Material produced by Kepler Trust Intelligence should be considered a marketing communication, and is not independent research.

Spring is in the air, and markets are twitching. In fact, ever since October last year, there seems to be a different dynamic in share prices: investors seem to be looking for reasons to buy rather than reasons to sell, as confidence grows that interest rates have peaked and any recession we experience in the developed world is likely to be modest. When recoveries come, they can be quick, and never more so than in the investment trust space where wide discounts can narrow dramatically in short order. Below, our analysts discuss why they think UK equities, Chinese equities and commercial property could present a value opportunity.

UK Equities – Ryan Lightfoot-Aminoff

It is no secret that the UK market has struggled in recent years. Not only has the UK’s headline index, the FTSE 100, consistently underperformed global markets, leading to it trading at a 20-year relative low, but smaller companies have notably lagged their larger peers too, despite historically outperforming over the long term. Whilst the past few years have seen challenges, we believe there is a strong basis for a potential recovery.

In 2023, UK small caps had a second year of underperformance versus large caps. In the past 40 years, they have only underperformed for three consecutive years once. Following the weakness, aggregate valuations of the Numis Smaller Companies Index are at crisis level. However, historically, these periods of weakness have been followed by strong recoveries. Every time the index has had a negative calendar year, it has been followed by positive returns over the subsequent three years, at an average rate of 84.4%. Similarly, every time UK small caps have underperformed their large peers over a 12-month period, they have delivered positive returns over the next three and five years. Whilst the caveat emptor of past performance not being a guide to future returns always stands, history gives us plenty of encouragement for a bounce.

UK large vs small-cap chart Kepler

Source: Morningstar. Past performance is not a reliable indicator of future results

We believe Rockwood Strategic Ord (LSE:RKW)is in a strong position to capture this, and manager Richard Staveley will be joining us on Monday next week to discuss this. Richard has a value-orientated approach, looking to profit from the extreme price inefficiencies that exist in the micro-cap space due to the lack of research.
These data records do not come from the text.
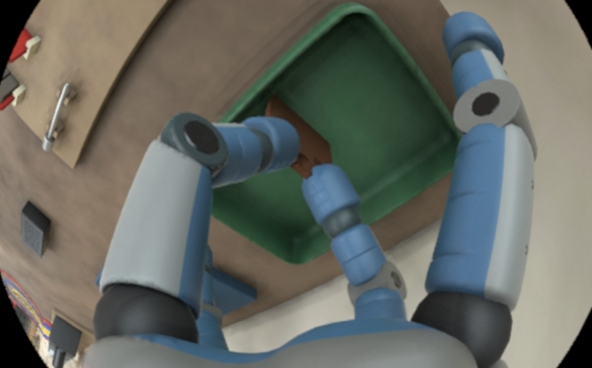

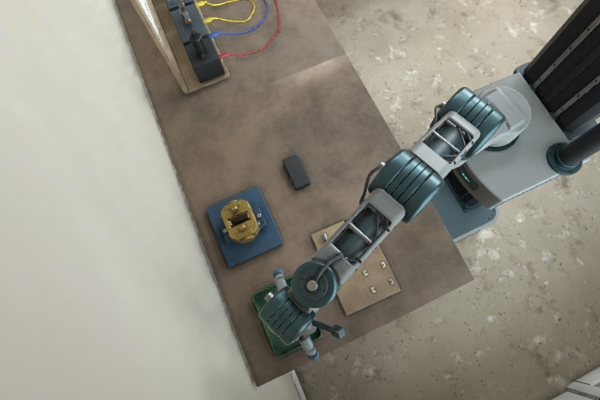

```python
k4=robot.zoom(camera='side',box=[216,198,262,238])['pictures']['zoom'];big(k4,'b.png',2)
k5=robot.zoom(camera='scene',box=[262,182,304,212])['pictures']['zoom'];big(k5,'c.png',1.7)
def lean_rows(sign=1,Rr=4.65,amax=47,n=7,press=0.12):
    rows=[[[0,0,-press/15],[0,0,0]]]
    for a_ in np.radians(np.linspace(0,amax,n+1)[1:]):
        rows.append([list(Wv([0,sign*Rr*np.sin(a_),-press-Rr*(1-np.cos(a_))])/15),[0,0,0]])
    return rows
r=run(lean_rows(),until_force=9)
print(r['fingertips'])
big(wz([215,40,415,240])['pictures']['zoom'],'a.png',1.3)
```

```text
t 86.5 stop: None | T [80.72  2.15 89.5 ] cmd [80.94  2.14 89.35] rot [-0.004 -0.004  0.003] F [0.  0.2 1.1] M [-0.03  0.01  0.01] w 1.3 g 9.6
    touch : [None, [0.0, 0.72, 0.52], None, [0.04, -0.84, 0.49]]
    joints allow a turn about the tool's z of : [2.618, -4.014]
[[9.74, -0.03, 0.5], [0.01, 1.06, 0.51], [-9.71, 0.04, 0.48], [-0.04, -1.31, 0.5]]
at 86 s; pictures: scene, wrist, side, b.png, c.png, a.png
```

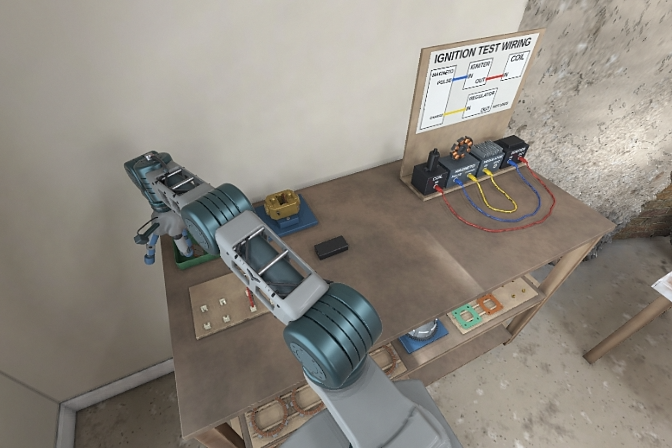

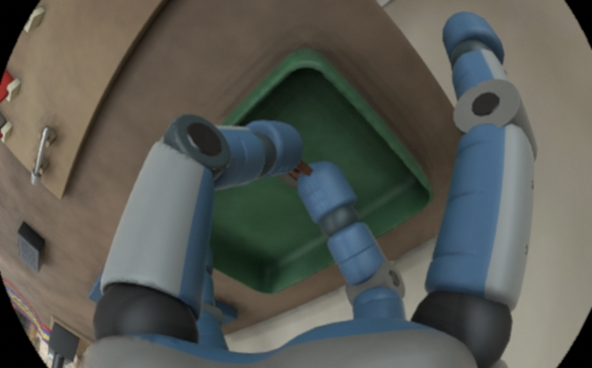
Richard takes a constructive engagement approach to his holdings, looking to help instigate a turnaround and unlock shareholder value which we believe could play well in the current market where M&A is an increasingly prevalent factor. Sue Noffke, manager of Schroder Income Growth Ord (LSE:SCF), joins us on Friday to discuss where she is finding value in her broader remit. Whilst primarily focused on generating real income growth over the cycle, Sue has a bias to small and mid-cap companies, using a bottom-up stock selection approach to help identify the best opportunities in the under-researched space. As such, we believe SCF offers a differentiated angle to capturing a UK recovery, whilst also generating a growing income to support total returns.

UK Commercial Property – Alan Ray

By now, most investors are clear in their minds about the big picture reason for wide discounts on REITs. Property is an asset class with a very strong correlation to interest rates and so, when rates rise, investors reduce their holdings in anticipation of falling property values. In the investment trust world, this leads to discounts widening, and in a nutshell that's why we find ourselves where we are today, with many UK diversified REITs trading in the 20 to 30% discount range. If we combine that with an investor perception, rooted in fact, that offices and retail are very difficult places to be, then one can start to understand why discounts have been wide for some time now.
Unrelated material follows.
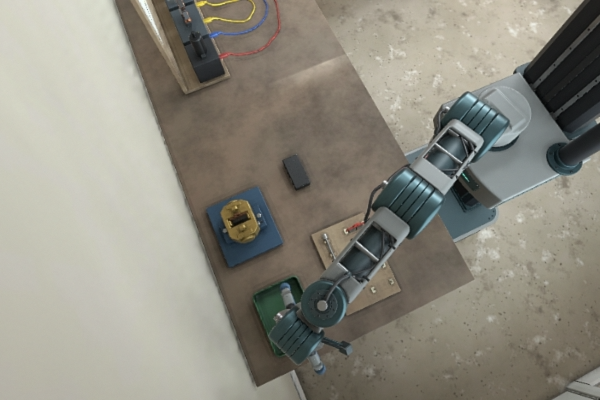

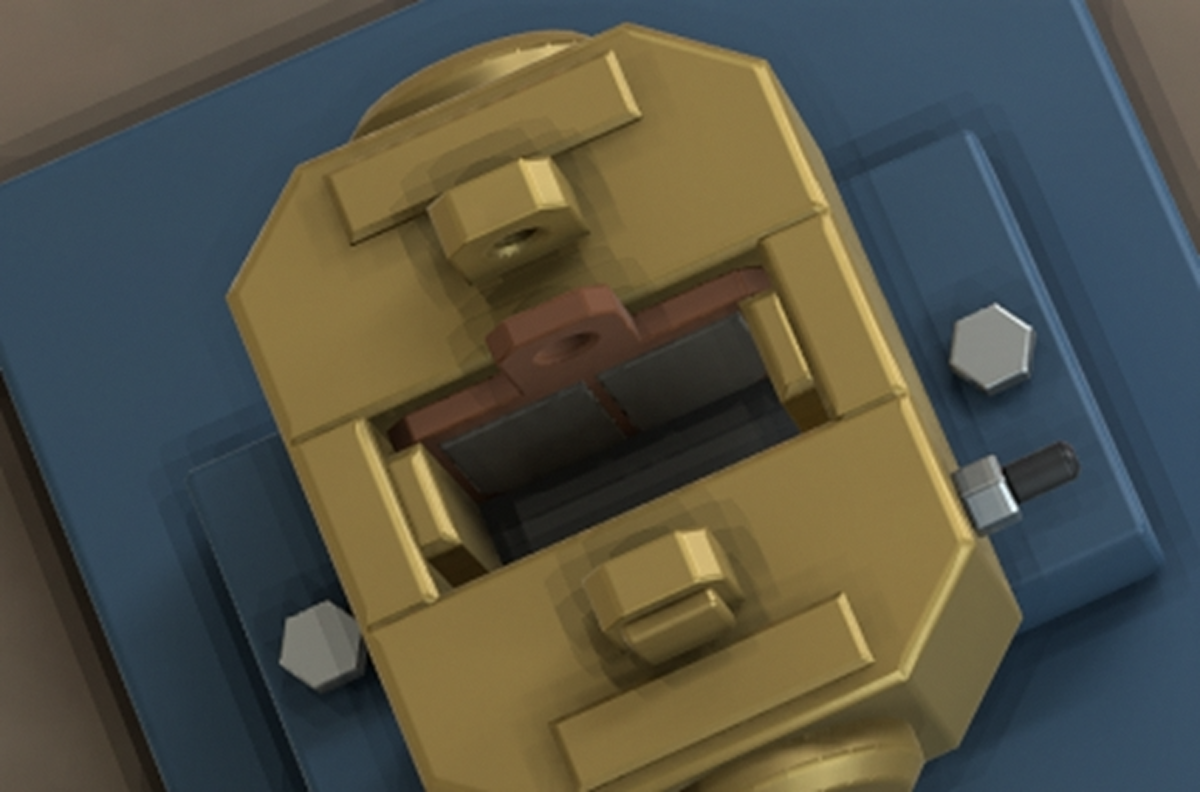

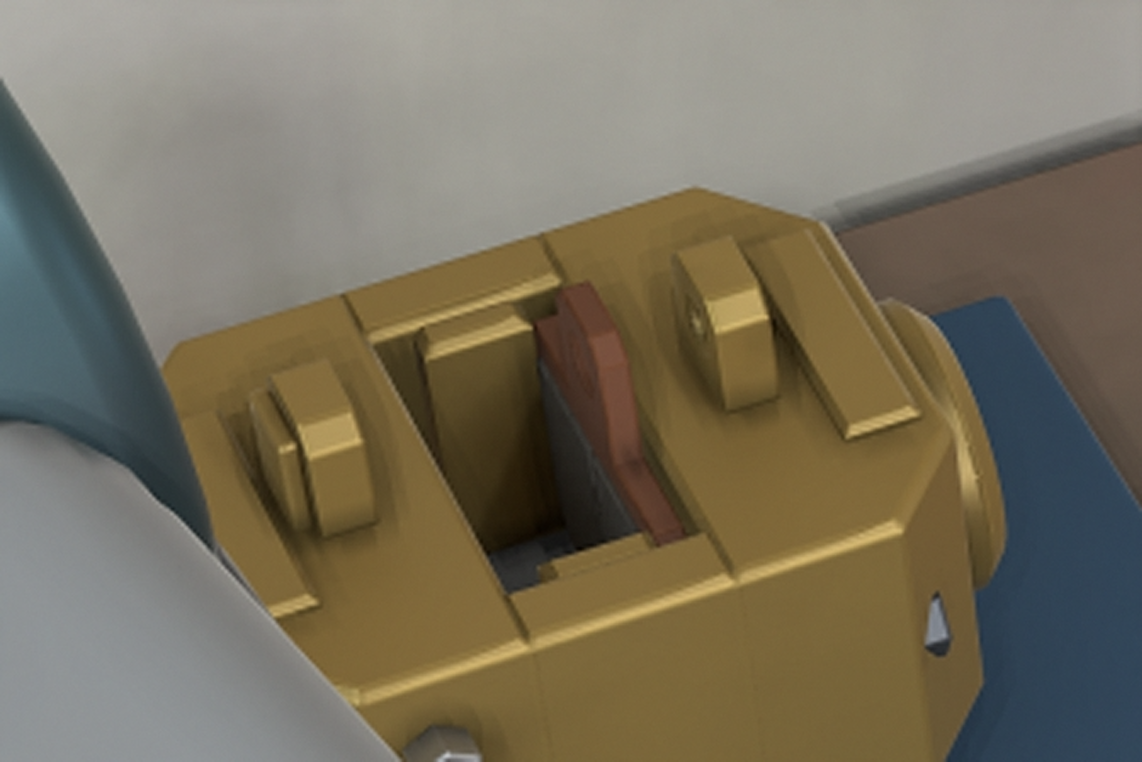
On the ground though, there are many positive factors starting to add up. The first is that in some sectors, rental growth has continued to come through. The UK, like every other Western country, is re-programming itself for a less globalised world, with more resilient supply chains. In addition, the UK has been an enthusiastic adopter of the online world and this has big consequences for property. While the decline of traditional retail is very visible to many people, it's perhaps less visible that there is a strong demand for industrial and logistics buildings which increasingly form the backbone of more than just 'industrial' activities. Restrictive planning, and demand for the right locations mean these types of assets are in short supply. But rents, at least to a retailer more accustomed to paying rents in a shopping centre or high street, are still affordable. Picton Property Income (PCTN) has been particularly active in positioning itself to benefit from this, and c. 60% of its portfolio is focused on this sector.

At the same time, while we know that many investors can take or leave ESG when applied to equities, in property it really matters, and importantly it can be quantified and monitored. Energy efficiency, for example, isn’t viewed by tenants as a 'nice to have'. Good heating, ventilation and air conditioning ('HVAC'), and good lighting isn't optional for an office either. Not if it wants to attract high quality tenants. And the roof of an industrial shed is an ideal place to locate an array of solar panels, directly reducing the tenant's energy bill. So, while the entire office stock of the UK certainly does need a collective upgrade for efficiency and HVAC, many REITs (including PCTN) have already anticipated this bifurcation between quality offices and the rest, and have invested capital to make sure they have the right assets. Further, there are signs a more constructive environment for offices to be repurposed for alternative uses is developing, and already PCTN is progressing on plans for some of its office space to be repurposed as residential.

So, while investors understandably continue to fret about the big picture, there are a number of positive trends in property that are less visible than the negative ones, and in many cases managers have seen overall rental increases and high occupancy rates through the period that discounts have persisted. At the same time, M&A activity in the REIT sector is very busy, a good indication that professional property investors view REIT prices as an opportunity. Ultimately, if property can generate real returns at a net asset value level, share prices will have to follow. Next week Michael Morris, chief executive of PCTN, will be joining us on Tuesday to discuss his portfolio and outlook for the sector.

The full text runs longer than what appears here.